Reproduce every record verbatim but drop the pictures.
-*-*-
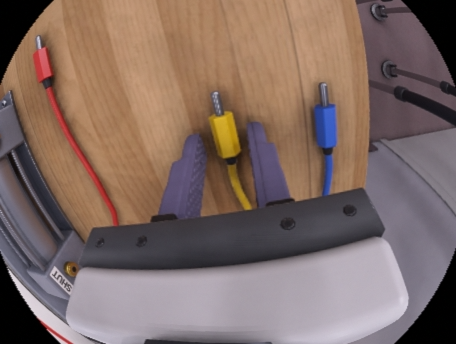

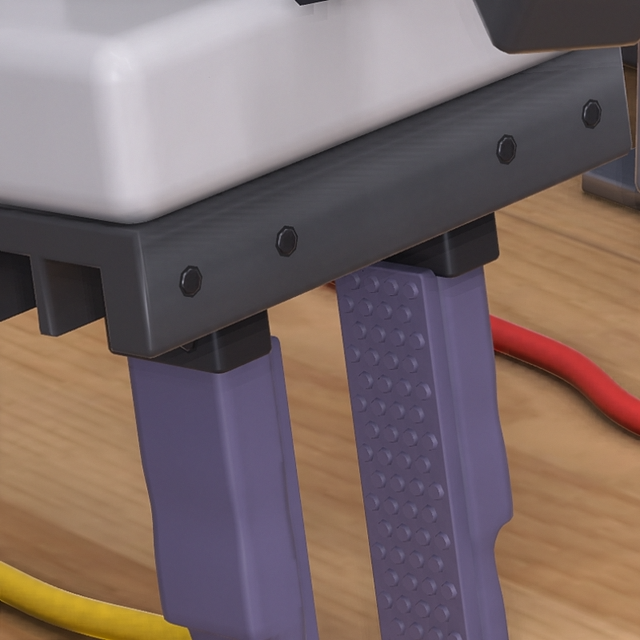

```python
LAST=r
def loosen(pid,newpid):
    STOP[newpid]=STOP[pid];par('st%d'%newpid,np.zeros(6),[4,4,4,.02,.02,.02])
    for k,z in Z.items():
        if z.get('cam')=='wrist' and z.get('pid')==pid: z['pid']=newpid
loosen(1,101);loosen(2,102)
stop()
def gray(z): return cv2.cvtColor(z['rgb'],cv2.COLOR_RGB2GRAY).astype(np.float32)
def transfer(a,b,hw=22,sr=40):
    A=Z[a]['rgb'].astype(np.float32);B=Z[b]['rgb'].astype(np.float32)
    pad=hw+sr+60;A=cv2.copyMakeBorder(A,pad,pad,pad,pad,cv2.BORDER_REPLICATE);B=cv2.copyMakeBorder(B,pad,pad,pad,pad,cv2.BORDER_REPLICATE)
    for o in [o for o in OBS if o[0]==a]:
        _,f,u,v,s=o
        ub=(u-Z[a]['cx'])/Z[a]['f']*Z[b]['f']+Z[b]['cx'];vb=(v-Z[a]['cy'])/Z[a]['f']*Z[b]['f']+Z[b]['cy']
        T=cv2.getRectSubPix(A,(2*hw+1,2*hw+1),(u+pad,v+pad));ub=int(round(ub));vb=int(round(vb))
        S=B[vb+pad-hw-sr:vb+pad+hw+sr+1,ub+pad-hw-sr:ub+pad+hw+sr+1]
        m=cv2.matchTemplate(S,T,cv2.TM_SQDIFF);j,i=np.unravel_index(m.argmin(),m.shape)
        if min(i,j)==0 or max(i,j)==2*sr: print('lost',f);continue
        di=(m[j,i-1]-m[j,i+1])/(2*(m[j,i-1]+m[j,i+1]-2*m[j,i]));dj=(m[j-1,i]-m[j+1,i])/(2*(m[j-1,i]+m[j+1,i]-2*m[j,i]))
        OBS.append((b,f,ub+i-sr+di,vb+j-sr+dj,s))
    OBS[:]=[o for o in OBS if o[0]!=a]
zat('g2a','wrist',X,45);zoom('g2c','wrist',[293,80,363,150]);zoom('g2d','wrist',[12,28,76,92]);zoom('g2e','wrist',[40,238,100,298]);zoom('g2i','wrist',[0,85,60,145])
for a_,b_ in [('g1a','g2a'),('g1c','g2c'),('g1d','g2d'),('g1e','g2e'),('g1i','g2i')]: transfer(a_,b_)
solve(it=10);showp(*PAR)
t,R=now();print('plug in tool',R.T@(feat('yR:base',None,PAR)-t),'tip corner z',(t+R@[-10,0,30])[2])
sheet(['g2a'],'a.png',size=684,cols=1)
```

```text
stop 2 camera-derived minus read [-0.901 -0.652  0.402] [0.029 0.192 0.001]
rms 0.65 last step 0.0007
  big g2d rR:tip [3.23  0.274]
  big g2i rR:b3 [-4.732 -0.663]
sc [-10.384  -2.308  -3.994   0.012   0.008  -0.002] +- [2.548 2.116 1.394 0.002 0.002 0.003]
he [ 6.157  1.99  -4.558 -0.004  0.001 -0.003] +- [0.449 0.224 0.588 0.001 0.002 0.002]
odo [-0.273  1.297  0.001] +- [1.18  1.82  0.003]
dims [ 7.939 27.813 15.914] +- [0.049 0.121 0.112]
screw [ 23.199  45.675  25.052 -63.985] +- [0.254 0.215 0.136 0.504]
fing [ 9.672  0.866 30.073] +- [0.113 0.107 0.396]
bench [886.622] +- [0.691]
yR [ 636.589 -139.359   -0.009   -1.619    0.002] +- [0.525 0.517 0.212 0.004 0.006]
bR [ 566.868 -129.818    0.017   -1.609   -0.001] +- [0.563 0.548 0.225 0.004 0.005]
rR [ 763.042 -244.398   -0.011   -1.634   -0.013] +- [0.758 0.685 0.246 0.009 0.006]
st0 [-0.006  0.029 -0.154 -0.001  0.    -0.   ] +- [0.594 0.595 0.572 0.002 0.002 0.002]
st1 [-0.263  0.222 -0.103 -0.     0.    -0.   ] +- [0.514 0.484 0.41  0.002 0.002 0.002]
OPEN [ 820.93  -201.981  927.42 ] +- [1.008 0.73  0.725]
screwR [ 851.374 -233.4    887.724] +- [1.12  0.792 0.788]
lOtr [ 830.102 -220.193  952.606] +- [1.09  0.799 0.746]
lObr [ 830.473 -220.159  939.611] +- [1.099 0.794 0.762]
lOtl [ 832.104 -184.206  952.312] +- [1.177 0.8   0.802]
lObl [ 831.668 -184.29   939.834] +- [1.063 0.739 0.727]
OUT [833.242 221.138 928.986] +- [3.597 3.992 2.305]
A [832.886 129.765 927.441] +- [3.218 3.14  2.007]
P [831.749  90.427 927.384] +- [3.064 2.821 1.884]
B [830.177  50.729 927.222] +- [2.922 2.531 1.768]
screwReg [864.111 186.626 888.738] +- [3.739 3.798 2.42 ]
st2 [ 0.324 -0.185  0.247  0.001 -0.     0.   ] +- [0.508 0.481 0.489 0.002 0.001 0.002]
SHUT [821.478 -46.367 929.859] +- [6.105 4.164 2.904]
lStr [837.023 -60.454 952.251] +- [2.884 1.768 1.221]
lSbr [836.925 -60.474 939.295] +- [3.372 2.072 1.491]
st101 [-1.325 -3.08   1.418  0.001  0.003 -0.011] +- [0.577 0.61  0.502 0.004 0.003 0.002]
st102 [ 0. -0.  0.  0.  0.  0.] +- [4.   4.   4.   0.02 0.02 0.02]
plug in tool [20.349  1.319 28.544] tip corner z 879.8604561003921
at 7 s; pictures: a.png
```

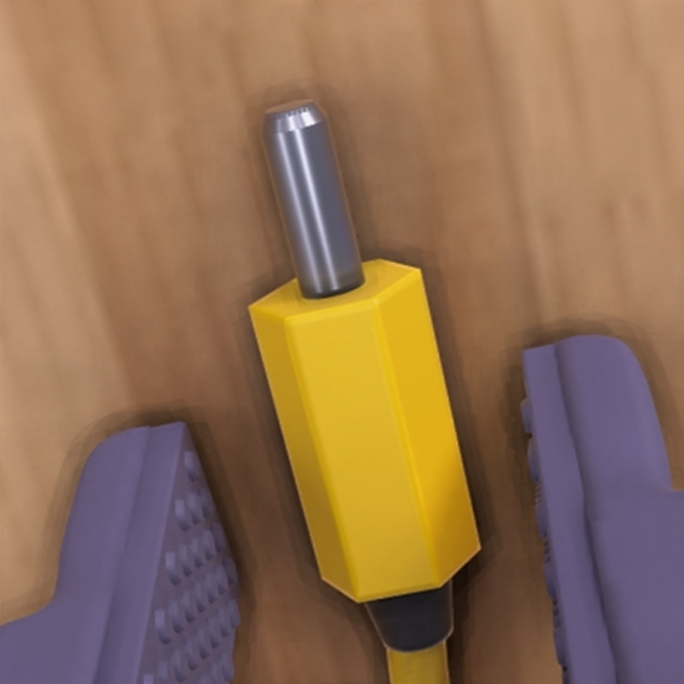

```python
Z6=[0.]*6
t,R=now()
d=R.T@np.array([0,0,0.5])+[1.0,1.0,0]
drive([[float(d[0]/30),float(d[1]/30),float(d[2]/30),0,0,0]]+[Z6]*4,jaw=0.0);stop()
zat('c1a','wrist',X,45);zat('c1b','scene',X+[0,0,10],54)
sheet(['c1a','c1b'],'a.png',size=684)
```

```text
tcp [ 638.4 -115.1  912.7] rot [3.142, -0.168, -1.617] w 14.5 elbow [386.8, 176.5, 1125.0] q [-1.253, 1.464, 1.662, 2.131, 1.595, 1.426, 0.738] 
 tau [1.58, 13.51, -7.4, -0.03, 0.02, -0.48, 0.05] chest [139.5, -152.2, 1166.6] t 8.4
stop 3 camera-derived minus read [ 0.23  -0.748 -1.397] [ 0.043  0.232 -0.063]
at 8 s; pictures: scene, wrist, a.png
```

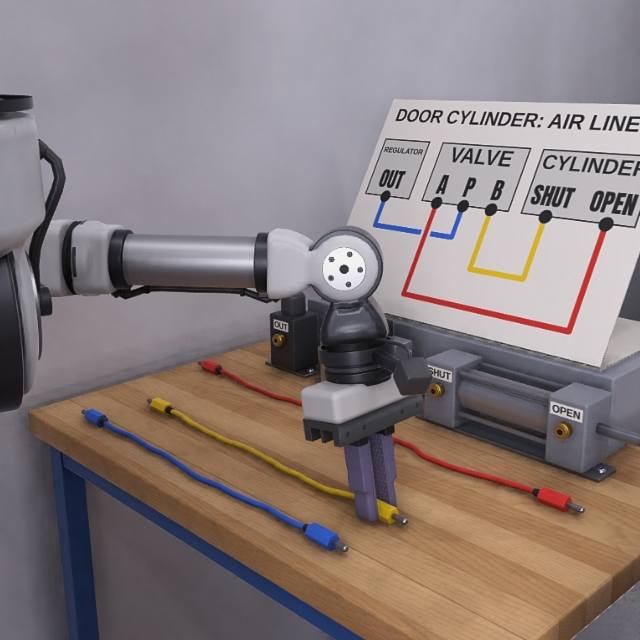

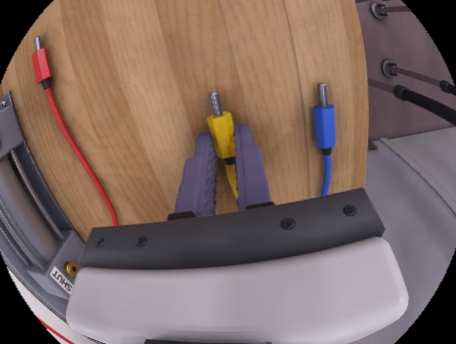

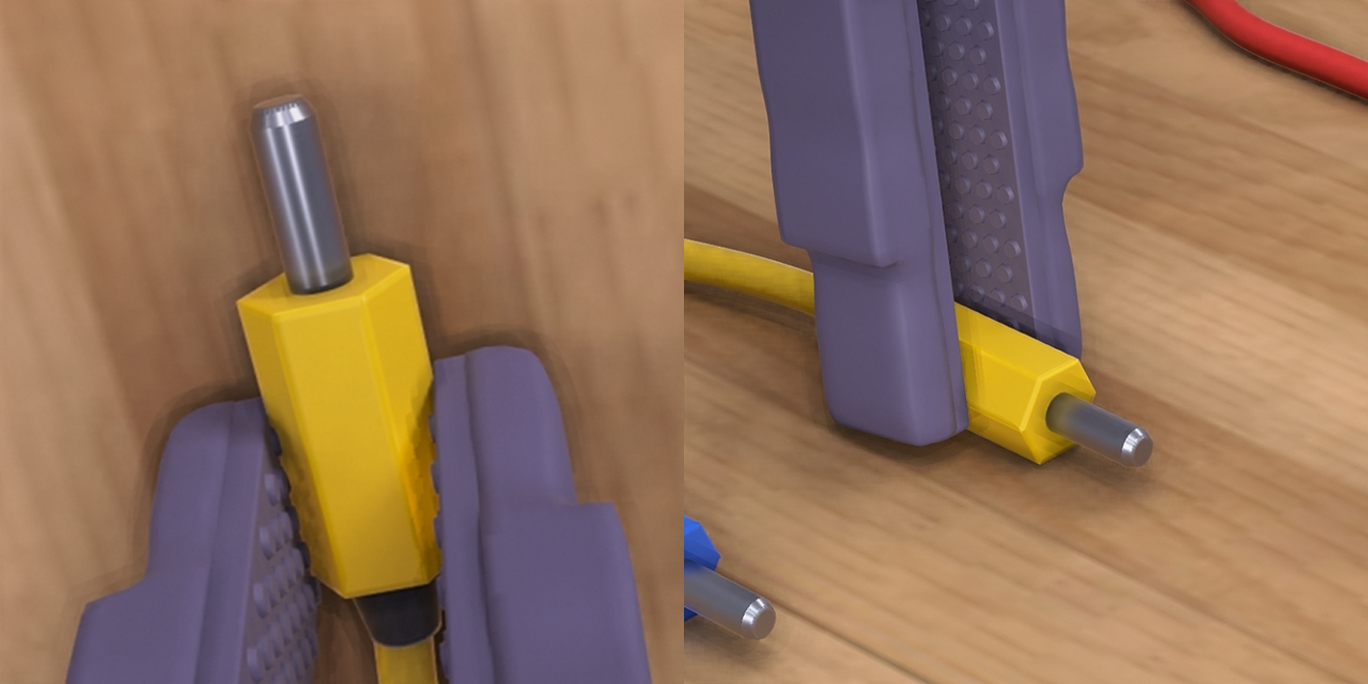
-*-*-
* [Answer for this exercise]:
```python
LAST=r
def loosen(pid,newpid):
    STOP[newpid]=STOP[pid];par('st%d'%newpid,np.zeros(6),[4,4,4,.02,.02,.02])
    for k,z in Z.items():
        if z.get('cam')=='wrist' and z.get('pid')==pid: z['pid']=newpid
loosen(1,101);loosen(2,102)
stop()
def gray(z): return cv2.cvtColor(z['rgb'],cv2.COLOR_RGB2GRAY).astype(np.float32)
def transfer(a,b,hw=22,sr=40):
    A=Z[a]['rgb'].astype(np.float32);B=Z[b]['rgb'].astype(np.float32)
    pad=hw+sr+60;A=cv2.copyMakeBorder(A,pad,pad,pad,pad,cv2.BORDER_REPLICATE);B=cv2.copyMakeBorder(B,pad,pad,pad,pad,cv2.BORDER_REPLICATE)
    for o in [o for o in OBS if o[0]==a]:
        _,f,u,v,s=o
        ub=(u-Z[a]['cx'])/Z[a]['f']*Z[b]['f']+Z[b]['cx'];vb=(v-Z[a]['cy'])/Z[a]['f']*Z[b]['f']+Z[b]['cy']
        T=cv2.getRectSubPix(A,(2*hw+1,2*hw+1),(u+pad,v+pad));ub=int(round(ub));vb=int(round(vb))
        S=B[vb+pad-hw-sr:vb+pad+hw+sr+1,ub+pad-hw-sr:ub+pad+hw+sr+1]
        m=cv2.matchTemplate(S,T,cv2.TM_SQDIFF);j,i=np.unravel_index(m.argmin(),m.shape)
        if min(i,j)==0 or max(i,j)==2*sr: print('lost',f);continue
        di=(m[j,i-1]-m[j,i+1])/(2*(m[j,i-1]+m[j,i+1]-2*m[j,i]));dj=(m[j-1,i]-m[j+1,i])/(2*(m[j-1,i]+m[j+1,i]-2*m[j,i]))
        OBS.append((b,f,ub+i-sr+di,vb+j-sr+dj,s))
    OBS[:]=[o for o in OBS if o[0]!=a]
zat('g2a','wrist',X,45);zoom('g2c','wrist',[293,80,363,150]);zoom('g2d','wrist',[12,28,76,92]);zoom('g2e','wrist',[40,238,100,298]);zoom('g2i','wrist',[0,85,60,145])
for a_,b_ in [('g1a','g2a'),('g1c','g2c'),('g1d','g2d'),('g1e','g2e'),('g1i','g2i')]: transfer(a_,b_)
solve(it=10);showp(*PAR)
t,R=now();print('plug in tool',R.T@(feat('yR:base',None,PAR)-t),'tip corner z',(t+R@[-10,0,30])[2])
sheet(['g2a'],'a.png',size=684,cols=1)
```

```text
stop 2 camera-derived minus read [-0.901 -0.652  0.402] [0.029 0.192 0.001]
rms 0.65 last step 0.0007
  big g2d rR:tip [3.23  0.274]
  big g2i rR:b3 [-4.732 -0.663]
sc [-10.384  -2.308  -3.994   0.012   0.008  -0.002] +- [2.548 2.116 1.394 0.002 0.002 0.003]
he [ 6.157  1.99  -4.558 -0.004  0.001 -0.003] +- [0.449 0.224 0.588 0.001 0.002 0.002]
odo [-0.273  1.297  0.001] +- [1.18  1.82  0.003]
dims [ 7.939 27.813 15.914] +- [0.049 0.121 0.112]
screw [ 23.199  45.675  25.052 -63.985] +- [0.254 0.215 0.136 0.504]
fing [ 9.672  0.866 30.073] +- [0.113 0.107 0.396]
bench [886.622] +- [0.691]
yR [ 636.589 -139.359   -0.009   -1.619    0.002] +- [0.525 0.517 0.212 0.004 0.006]
bR [ 566.868 -129.818    0.017   -1.609   -0.001] +- [0.563 0.548 0.225 0.004 0.005]
rR [ 763.042 -244.398   -0.011   -1.634   -0.013] +- [0.758 0.685 0.246 0.009 0.006]
st0 [-0.006  0.029 -0.154 -0.001  0.    -0.   ] +- [0.594 0.595 0.572 0.002 0.002 0.002]
st1 [-0.263  0.222 -0.103 -0.     0.    -0.   ] +- [0.514 0.484 0.41  0.002 0.002 0.002]
OPEN [ 820.93  -201.981  927.42 ] +- [1.008 0.73  0.725]
screwR [ 851.374 -233.4    887.724] +- [1.12  0.792 0.788]
lOtr [ 830.102 -220.193  952.606] +- [1.09  0.799 0.746]
lObr [ 830.473 -220.159  939.611] +- [1.099 0.794 0.762]
lOtl [ 832.104 -184.206  952.312] +- [1.177 0.8   0.802]
lObl [ 831.668 -184.29   939.834] +- [1.063 0.739 0.727]
OUT [833.242 221.138 928.986] +- [3.597 3.992 2.305]
A [832.886 129.765 927.441] +- [3.218 3.14  2.007]
P [831.749  90.427 927.384] +- [3.064 2.821 1.884]
B [830.177  50.729 927.222] +- [2.922 2.531 1.768]
screwReg [864.111 186.626 888.738] +- [3.739 3.798 2.42 ]
st2 [ 0.324 -0.185  0.247  0.001 -0.     0.   ] +- [0.508 0.481 0.489 0.002 0.001 0.002]
SHUT [821.478 -46.367 929.859] +- [6.105 4.164 2.904]
lStr [837.023 -60.454 952.251] +- [2.884 1.768 1.221]
lSbr [836.925 -60.474 939.295] +- [3.372 2.072 1.491]
st101 [-1.325 -3.08   1.418  0.001  0.003 -0.011] +- [0.577 0.61  0.502 0.004 0.003 0.002]
st102 [ 0. -0.  0.  0.  0.  0.] +- [4.   4.   4.   0.02 0.02 0.02]
plug in tool [20.349  1.319 28.544] tip corner z 879.8604561003921
at 7 s; pictures: a.png
```


```python
Z6=[0.]*6
t,R=now()
d=R.T@np.array([0,0,0.5])+[1.0,1.0,0]
drive([[float(d[0]/30),float(d[1]/30),float(d[2]/30),0,0,0]]+[Z6]*4,jaw=0.0);stop()
zat('c1a','wrist',X,45);zat('c1b','scene',X+[0,0,10],54)
sheet(['c1a','c1b'],'a.png',size=684)
```

```text
tcp [ 638.4 -115.1  912.7] rot [3.142, -0.168, -1.617] w 14.5 elbow [386.8, 176.5, 1125.0] q [-1.253, 1.464, 1.662, 2.131, 1.595, 1.426, 0.738] 
 tau [1.58, 13.51, -7.4, -0.03, 0.02, -0.48, 0.05] chest [139.5, -152.2, 1166.6] t 8.4
stop 3 camera-derived minus read [ 0.23  -0.748 -1.397] [ 0.043  0.232 -0.063]
at 8 s; pictures: scene, wrist, a.png
```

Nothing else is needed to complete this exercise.